個人的な旅行(写真)の記録を主眼としつつも、実態は単なる「電子落書き帳」・・・・

奇妙な国共トップ会談と報道の図式

2005年05月01日 | 台湾
「首都」南京の土を踏み、孫文の墓に詣でた国民党主席の連戦氏。万感胸に迫るものがあったに違いありません。

60年ぶりの歴史的な国共トップ会談はNHKのニュースでも度々報道され、「連戦、連戦」とうるさいくらいでした。連戦氏は国家元首級のもてなしを受け、各地で大歓迎を受けたようです。連戦氏も台湾で使われている繁字体でなく、中国で使われている略字体でサインするなど、芸の細かいところも見せました。その名に反して総統選に「連敗」した氏の失地回復であり、よい花道になったのは間違いないところでしょう。

それにしても、日本の新聞、報道は実に奇妙なものでした。歴史的な経緯がよく解らない人間にとっては、極東の”ベルリンの壁”といったような連想をしたのではないでしょうか。即ち、
「悲劇の分断国家が60年ぶりに和解と平和統一に向けて推進」
といった塩梅です。「朝鮮半島共々早くそうなればいいね」と思った人も多数いたことでしょう。

「一つの中国」なのですから、中国人同胞の帰化事業が円滑に行なわれ、故宮博物院の展示品が平和的に解決されるよう中国側と協議するのは歓迎すべきことです。北京政府が善で、南京政府が悪という訳ではないですが、言ってみれば、台湾という民家に人質を取って立て篭もった中国人たちが、警察と司法取引をするようなものです。二者間で話をつけて、人質は解放で万事解決です。立て篭もった期間が長かっただけに、台湾に愛着を持ち、今後も台湾で頑張りたいという中国人も中にはいるでしょう。そんな人たちは、台湾人も暖かく迎えてくれるのではないか、と思います。
ところが連戦氏の話し合いは、
「最終的には人質も一緒に警察に連れて行きますよ」
というものなのです。人質は事件に関与した訳ではないのに、これまた奇妙と言わざるを得ません。
確かに連戦氏は「統一」や「併呑」といった言葉は注意深く避け、決して口にしませんでした。しかしながら、「中台の市場統合への合意」というのは、地域間のブロック経済圏を完全に統一することであり、言わば”出来ちゃった結婚”から最終的には一国二制度へ持ち込むということを意味します。
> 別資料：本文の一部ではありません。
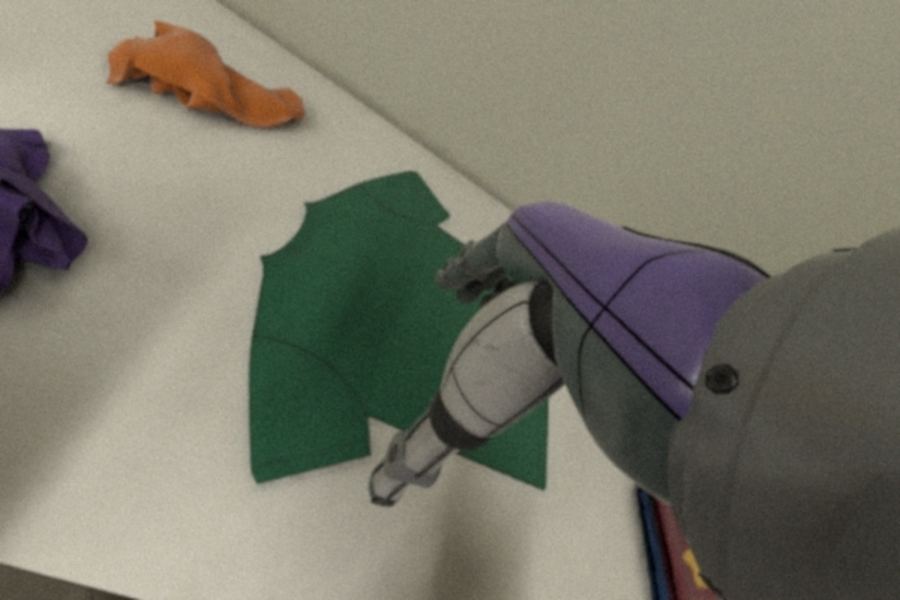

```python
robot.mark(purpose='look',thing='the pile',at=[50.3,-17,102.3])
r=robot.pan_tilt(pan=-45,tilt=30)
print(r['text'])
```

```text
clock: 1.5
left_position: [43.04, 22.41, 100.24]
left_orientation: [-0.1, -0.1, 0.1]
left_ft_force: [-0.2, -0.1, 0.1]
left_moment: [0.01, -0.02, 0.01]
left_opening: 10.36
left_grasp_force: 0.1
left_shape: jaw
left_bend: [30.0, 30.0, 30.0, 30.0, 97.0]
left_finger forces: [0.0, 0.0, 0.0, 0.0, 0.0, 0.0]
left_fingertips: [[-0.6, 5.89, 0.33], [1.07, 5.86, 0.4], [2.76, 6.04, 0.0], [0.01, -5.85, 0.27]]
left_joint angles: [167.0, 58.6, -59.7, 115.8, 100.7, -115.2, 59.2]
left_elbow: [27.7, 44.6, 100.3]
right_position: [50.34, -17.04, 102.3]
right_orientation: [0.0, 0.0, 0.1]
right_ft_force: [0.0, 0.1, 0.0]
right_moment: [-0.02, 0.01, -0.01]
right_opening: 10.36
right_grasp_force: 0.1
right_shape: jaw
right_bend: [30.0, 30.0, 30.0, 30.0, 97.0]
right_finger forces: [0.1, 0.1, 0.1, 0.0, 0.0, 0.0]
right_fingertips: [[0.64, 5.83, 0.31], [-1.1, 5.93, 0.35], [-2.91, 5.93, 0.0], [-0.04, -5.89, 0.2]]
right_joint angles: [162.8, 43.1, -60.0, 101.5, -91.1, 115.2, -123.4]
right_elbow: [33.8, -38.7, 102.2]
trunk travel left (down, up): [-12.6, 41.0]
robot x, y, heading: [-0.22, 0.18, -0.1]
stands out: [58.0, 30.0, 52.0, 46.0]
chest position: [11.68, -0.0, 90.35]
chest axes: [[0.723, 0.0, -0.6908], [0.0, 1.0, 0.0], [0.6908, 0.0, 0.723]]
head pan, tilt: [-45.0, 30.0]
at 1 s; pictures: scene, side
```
連戦氏の出国の際に起きた中正國際機場での流血乱闘騒ぎは、居合わせた外国人旅行客も仰天の出来事だったようです。第二ターミナルは日本便も発着しており、対外イメージが大きく失墜したのは間違いないところです。しかしながら、NARUTAI Daily Newsによりますと、刑事警察局と航空警察局が事件当時のフィルムをチェックした結果、国民党の国旗をデザインした衣装や黒い衣装に身を固めた竹聯幇、浩天グループなど30名以上の暴力団関係者が事件に関与していた事実が判明した模様です。一国の政党が国の玄関口にヤクザをボディーガードとして堂々と配備していた訳で、唖然とするばかりです。

陳政権は、帰国後の連戦氏に「外患罪」を適用して徹底的に追及する方針のようですが、この件も含め「今度こそ」徹底的にやって欲しいと思います。どうも、陳総統は”後出しじゃんけん”と”後付けの言い訳”が多い印象があり、今回の連戦氏の訪中に関しても、関連会社の役員が敵対的買収をしかけている相手の会社にのこのこ会いにでかけているのを指くわえて見ている社長に見えて仕方ありませんでした。

「危機」とは読んで字の如く、ピンチとチャンスは紙一重ということです。連戦氏の帰国後の世論は「台湾人意識」と「中華意識」のぶつかり合いででかなり沸騰することが予想されます。台湾の民意が試される時でもありますが、その動向を注意深く見守りたいと思います。